THURSDAY, September 1
Catherine Hartley, New York University
Developmental tuning of action selection
Throughout our lives, we rapidly acquire knowledge through experience. This knowledge is structured — it reflects regularities in our environments such as sequential relations between events, contingencies between actions and outcomes, and similarities across contexts. Across development, we exploit this structure to support the flexible pursuit of valued outcomes. In this talk, I will present studies examining at the cognitive, neural, and computational levels how the learning, memory, and decision-making processes that support or constrain adaptive behavioural flexibility change over the course of development from childhood to adulthood. I will show that development confers marked changes in the cognitive representations and computations engaged to evaluate and select actions. I will discuss how these changes may optimize behaviour for an individual’s developmental stage and how neurocognitive development may influence individual vulnerability and resilience to different forms of psychopathology.
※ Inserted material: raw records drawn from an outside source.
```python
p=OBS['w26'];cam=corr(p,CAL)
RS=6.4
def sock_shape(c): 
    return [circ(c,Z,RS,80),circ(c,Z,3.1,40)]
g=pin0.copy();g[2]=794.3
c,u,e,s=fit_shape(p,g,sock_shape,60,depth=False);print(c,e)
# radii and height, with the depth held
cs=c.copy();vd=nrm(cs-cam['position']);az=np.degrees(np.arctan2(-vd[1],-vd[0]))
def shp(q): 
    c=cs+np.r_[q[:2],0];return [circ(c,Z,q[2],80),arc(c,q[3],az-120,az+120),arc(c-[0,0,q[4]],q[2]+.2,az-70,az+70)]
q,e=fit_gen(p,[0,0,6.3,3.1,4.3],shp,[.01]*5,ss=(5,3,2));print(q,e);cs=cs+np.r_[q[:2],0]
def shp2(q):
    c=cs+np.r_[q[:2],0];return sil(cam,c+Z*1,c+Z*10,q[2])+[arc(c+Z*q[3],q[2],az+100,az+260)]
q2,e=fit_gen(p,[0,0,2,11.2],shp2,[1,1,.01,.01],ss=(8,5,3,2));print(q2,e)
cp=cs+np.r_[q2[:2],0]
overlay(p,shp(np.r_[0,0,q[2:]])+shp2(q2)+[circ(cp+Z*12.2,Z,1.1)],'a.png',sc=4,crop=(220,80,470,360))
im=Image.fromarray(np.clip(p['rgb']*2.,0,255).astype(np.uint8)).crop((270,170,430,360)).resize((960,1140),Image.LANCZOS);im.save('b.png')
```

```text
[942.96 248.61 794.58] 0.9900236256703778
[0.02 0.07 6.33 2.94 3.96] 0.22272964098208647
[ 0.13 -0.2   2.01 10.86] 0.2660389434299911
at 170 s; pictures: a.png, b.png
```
Tobias Hauser, University College London
Building the tools for Developmental Computational Psychiatry
Most psychiatric illnesses emerge during childhood and adolescence. This is also the period in life, during which the brain and cognition change most dramatically. However, we still know little about whether and how aberrant brain development may lead to mental health problems. Developmental computational psychiatry has the goal to identify and understand the neural and computational mechanisms that go awry during development and lead to mental illness. In my talk, I will outline why I believe that development is critical if we want to understand and treat psychiatric disorders in general. I will then discuss the prerequisites for successfully studying these developmental processes, and I will show how far we have come in building these tools for studying these computational mechanisms during development. Lastly, I will provide an outlook about where I envisage the field to move in the next years.